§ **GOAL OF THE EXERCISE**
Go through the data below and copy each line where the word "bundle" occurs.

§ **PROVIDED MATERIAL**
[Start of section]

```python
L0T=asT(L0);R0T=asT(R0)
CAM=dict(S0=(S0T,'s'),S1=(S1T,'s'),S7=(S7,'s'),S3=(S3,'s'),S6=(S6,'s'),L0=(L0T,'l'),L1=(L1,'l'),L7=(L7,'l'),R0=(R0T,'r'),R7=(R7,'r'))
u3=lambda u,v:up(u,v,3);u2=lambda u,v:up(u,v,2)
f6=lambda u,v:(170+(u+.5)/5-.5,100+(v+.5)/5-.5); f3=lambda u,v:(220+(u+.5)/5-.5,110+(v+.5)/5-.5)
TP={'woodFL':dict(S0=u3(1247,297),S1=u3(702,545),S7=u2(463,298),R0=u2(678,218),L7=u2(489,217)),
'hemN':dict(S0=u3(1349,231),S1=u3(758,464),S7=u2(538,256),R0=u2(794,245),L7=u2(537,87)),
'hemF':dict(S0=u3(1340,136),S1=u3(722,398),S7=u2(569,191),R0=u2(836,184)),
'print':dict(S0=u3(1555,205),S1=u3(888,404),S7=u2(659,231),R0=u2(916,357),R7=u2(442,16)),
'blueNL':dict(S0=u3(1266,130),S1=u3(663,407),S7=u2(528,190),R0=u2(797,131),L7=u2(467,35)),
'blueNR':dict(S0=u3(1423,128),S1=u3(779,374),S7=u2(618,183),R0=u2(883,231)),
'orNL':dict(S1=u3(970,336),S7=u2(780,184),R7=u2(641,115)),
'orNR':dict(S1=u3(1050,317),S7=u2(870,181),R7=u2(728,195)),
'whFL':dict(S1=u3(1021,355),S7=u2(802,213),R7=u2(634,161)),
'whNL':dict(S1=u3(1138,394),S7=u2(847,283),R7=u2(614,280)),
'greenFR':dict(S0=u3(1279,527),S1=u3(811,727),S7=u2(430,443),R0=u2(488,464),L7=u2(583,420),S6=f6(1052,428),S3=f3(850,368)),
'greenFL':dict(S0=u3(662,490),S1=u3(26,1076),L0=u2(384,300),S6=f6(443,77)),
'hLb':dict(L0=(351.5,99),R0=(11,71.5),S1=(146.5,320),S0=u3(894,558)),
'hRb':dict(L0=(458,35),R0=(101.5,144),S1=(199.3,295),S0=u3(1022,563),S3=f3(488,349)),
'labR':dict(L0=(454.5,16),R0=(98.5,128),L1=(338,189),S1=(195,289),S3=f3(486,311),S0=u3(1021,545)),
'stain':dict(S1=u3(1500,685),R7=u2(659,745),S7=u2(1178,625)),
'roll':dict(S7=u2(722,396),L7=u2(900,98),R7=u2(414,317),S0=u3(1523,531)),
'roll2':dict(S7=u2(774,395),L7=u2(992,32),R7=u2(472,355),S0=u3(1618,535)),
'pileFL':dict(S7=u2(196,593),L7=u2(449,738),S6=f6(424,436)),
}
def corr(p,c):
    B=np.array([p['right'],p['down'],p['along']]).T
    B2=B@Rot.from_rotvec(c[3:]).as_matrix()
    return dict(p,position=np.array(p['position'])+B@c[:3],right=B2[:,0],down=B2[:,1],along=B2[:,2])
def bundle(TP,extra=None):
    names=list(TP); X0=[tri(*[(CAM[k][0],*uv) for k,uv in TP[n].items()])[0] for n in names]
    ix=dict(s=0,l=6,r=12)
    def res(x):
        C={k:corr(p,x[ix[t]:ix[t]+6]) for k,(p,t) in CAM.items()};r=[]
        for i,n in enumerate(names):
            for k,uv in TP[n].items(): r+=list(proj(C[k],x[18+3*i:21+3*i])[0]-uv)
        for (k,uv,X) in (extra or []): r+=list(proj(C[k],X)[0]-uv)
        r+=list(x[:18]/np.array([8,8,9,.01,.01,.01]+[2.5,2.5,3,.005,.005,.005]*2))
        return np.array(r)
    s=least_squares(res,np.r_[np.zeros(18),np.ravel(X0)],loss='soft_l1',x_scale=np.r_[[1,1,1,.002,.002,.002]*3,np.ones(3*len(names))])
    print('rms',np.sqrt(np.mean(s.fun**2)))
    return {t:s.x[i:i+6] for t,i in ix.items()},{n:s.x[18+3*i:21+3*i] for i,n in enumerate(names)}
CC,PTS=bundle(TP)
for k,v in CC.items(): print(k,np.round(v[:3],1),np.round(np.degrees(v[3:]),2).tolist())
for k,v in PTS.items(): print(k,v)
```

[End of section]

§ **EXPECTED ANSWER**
def bundle(TP,extra=None):
CC,PTS=bundle(TP)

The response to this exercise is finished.